Hay rasgos en común en la mayoría de los magnicidas, los cuales se deberían tomar en cuenta en el estudio de Mario Aburto.

Jóvenes, locos e indocumentados

De asesinos a mártires, de mártires a piezas del olvido y el desprecio, una pregunta no resuelta hasta ahora resurge ante cada nueva aparición de un magnicida: ¿Qué mueve a un individuo a cometer un homicidio de esta naturaleza? ¿Cuáles son las motivaciones internas que lo impulsa al magnicidio, formen o no parte de una conspiración secreta? ¿Qué otras semejanzas podemos encontrar entre quienes le quitan la vida a una celebridad pública?

(Un grupo aparte lo conforman quienes matan por encargo, cuando se trata de un complot planeado y organizado por un grupo sin nombre ni rostro. Tal es el caso del misterioso asesino a sueldo que mató a Martín Luther King, y de Daniel Aguilar Treviño, el joven ranchero y semianalfabeta, autor material del asesinato de José Francisco Ruiz Massieu. Otro grupo lo conforman los asesinos seriales y los fundamentalistas. Los primeros son personas emocionalmente desequilibradas y fácilmente tipificables de acuerdo con la experiencia; los segundos son jóvenes profundamente marcados por las circunstancias externas y suelen ser considerados mártires y héroes en el seno de su comunidad. En todos los casos, sin embargo, la juventud es un rasgo en común).
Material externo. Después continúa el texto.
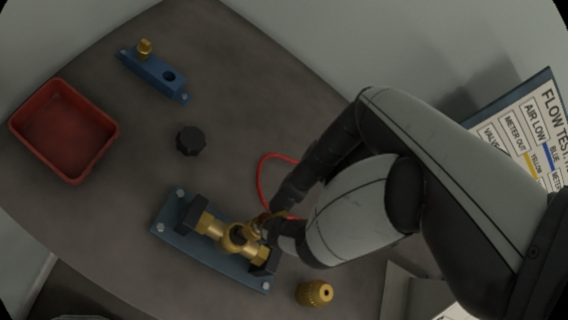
Así, por ejemplo, juventud y fanatismo de diversos signos políticos, religiosos y nacionalistas le son comunes a otros magnicidas, entre ellos el estudiante bosnio que asesinó al archiduque austro-húngaro Francisco Fernando y causante involuntario del estallido de la Primera Guerra Mundial; León Toral, el asesino de Alvaro Obregón; Lee Harvey Oswald, a quien se le acusó -sin pruebas- de la muerte de John F. Kennedy; el fundamentalista Sirhan Bishara Sirhan, que en 1968 mató a Robert Kennedy; David Chapman, el fanático enloquecido que mató a John Lennon; Mario Aburto, el criminal de Lomas Taurinas de 23 años, y Yigal Amir, el fanático de ultraderecha que asesino a Itzak Rabin.
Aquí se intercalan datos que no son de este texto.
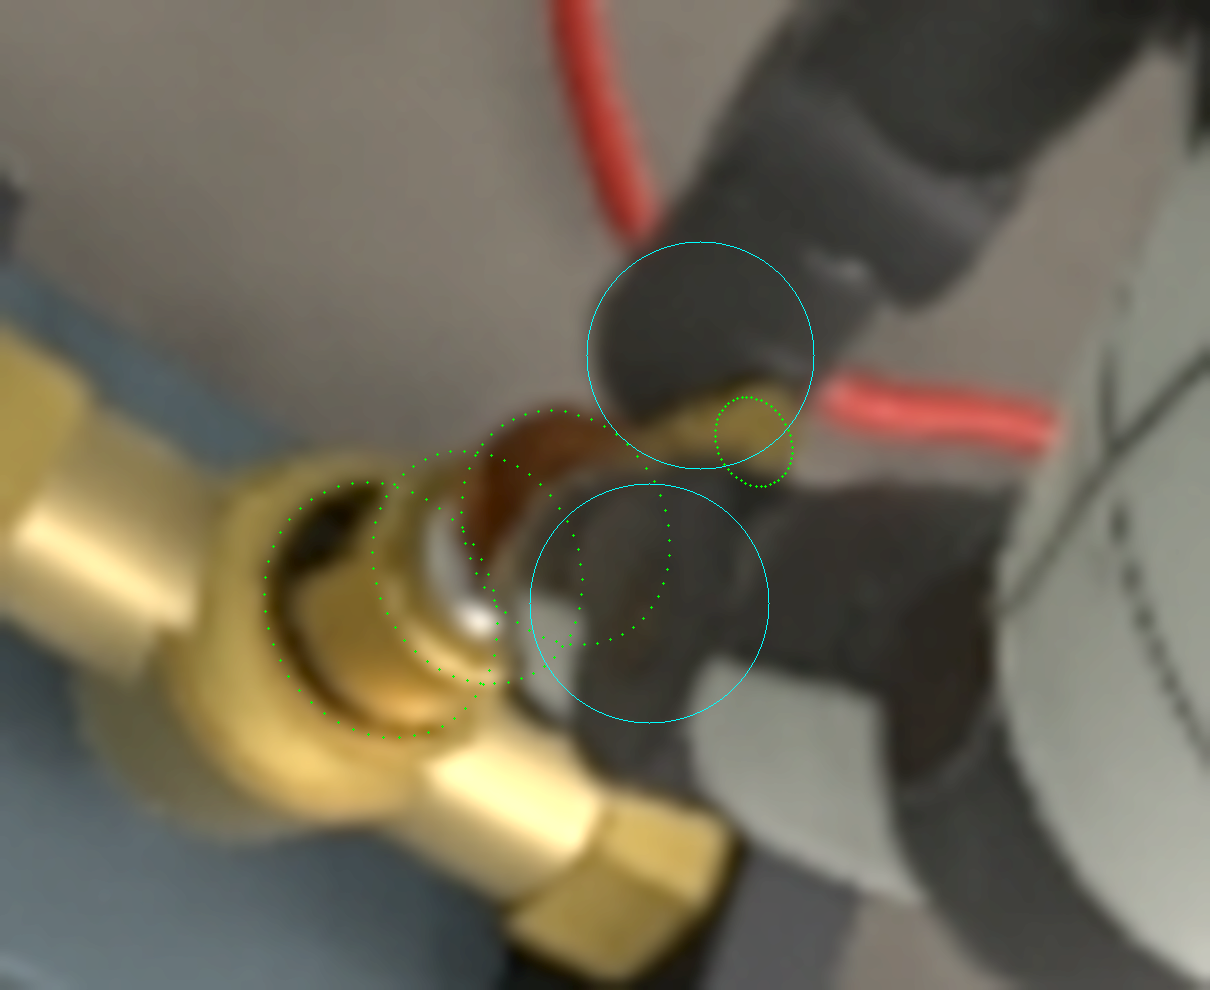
Cierta tendencia por la escritura megalómana y tanatofílica podría serle común a estos personajes. A la manera de la mala poesía de Rigoberto López Pérez (ver recuadros), Mario Aburto escribió en prosa sus propios delirios de libertador y mesías, e incluso buscó un editor para sus esperpénticos textos de loco, redactados sin el menor respeto por la sintaxis y la ortografía, con el título Libro de actas:

Si no la escritura propia, aparece entonces la lectura obsesiva y extenuante de algún libro que de algún modo los conmueve y estimula a la comisión de un crimen. Es el caso de David Chapman, a quien se le encontró La senda del perdedor leída y subrayada, una novela de Charles Bukowsky que aborda el tema del fracaso.

El caso más conocido y probado es la relación que existe entre algunos asesinos seriales y magnicidas en los Estados Unidos y la lectura de la novela clásica de J.D. Salinger, El guardián en el centeno. Como lo sugiere la película El complot, de Richard Donner (1998), es una realidad que la FBI lleva un registro de cada consulta que se hace de dicha novela en las bibliotecas públicas de los Estados Unidos.
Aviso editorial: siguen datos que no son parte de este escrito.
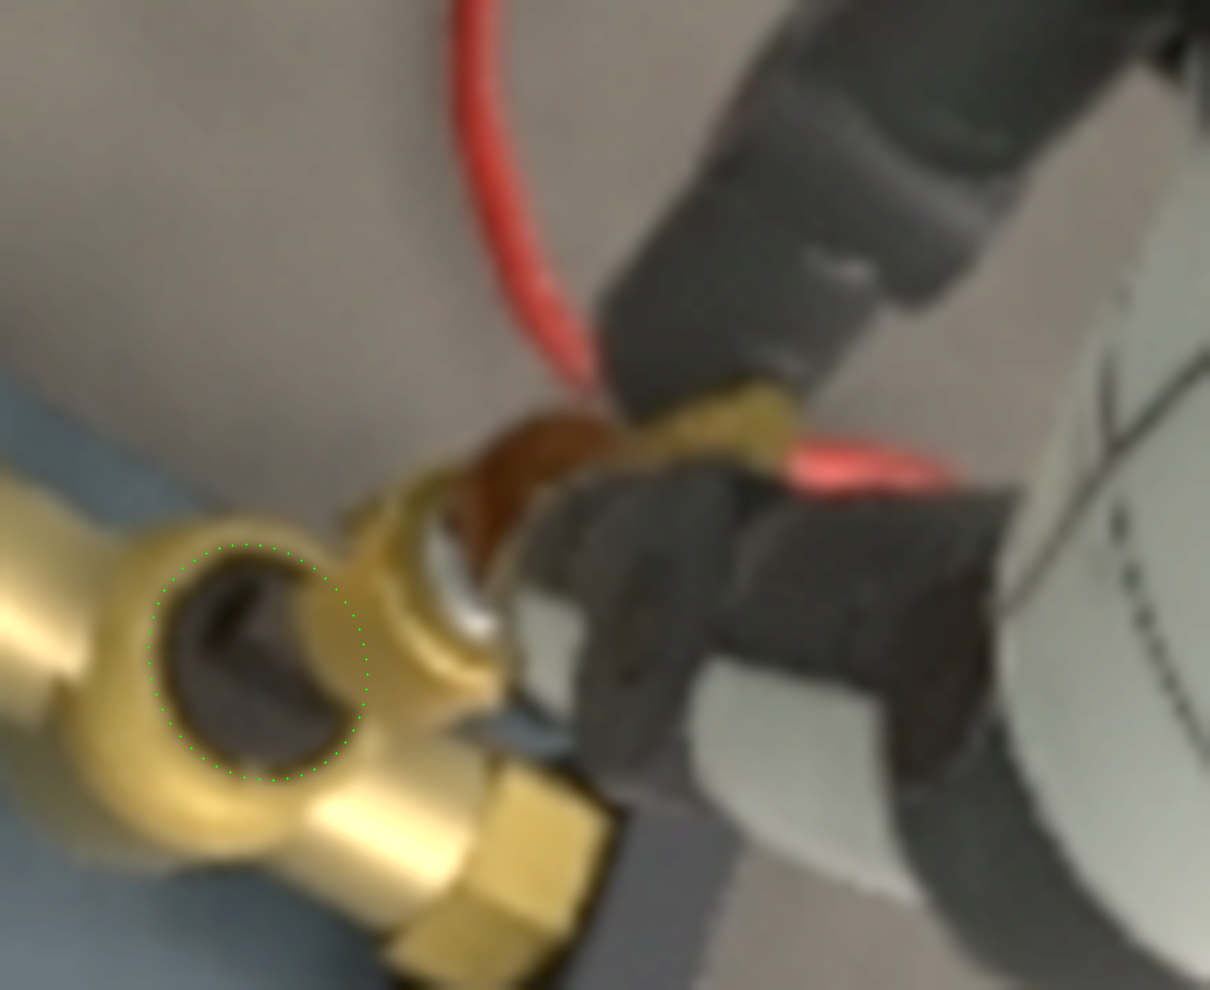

Además, todos los magnicidas aquí mencionados repitieron su intención homicida, ya asestando más de un golpe, como Ramón Mercader, o bien jalando en varias ocasiones el gatillo. Hay en esto una intencionalidad evidente y excesiva que causa escalofríos, pues no sólo revela de sobra la voluntad expresa de matar, sino también el deseo de descargar toda su furia contenida contra la víctima. Quizá de todos ellos fue León Toral el más sanguinario y decidido: cinco o seis balazos tirados a quemarropa y por la espalda al general Obregón. Algunos testigos que asistieron a la comida en el restaurante La Bombilla, en San Angel, afirmaron durante el breve juicio que se le hizo al asesino que León Toral -lejos de mostrarse alterado al momento de disparar- lo hacía con un gesto que mostraba al mismo tiempo odio y satisfacción.

Salvo Rigoberto López Pérez, que no tuvo tiempo de decir ni pío, pues murió acribillado por la guardia somocista, los otros magnicidas se caracterizan por proferir una mezcla extraña de sandeces y desafíos megalómanos a la hora de las declaraciones y las confesiones en el banquillo de los acusados.

La verborrea estúpida e ininteligible, una actitud a un mismo tiempo serena y cínica -casi todos se entregan en el momento mismo del crimen, y aceptan sin grandes justificaciones su culpabilidad-, y la megalomanía con acento mesiánico, le son comunes a los magnicidas que aquí mencionamos.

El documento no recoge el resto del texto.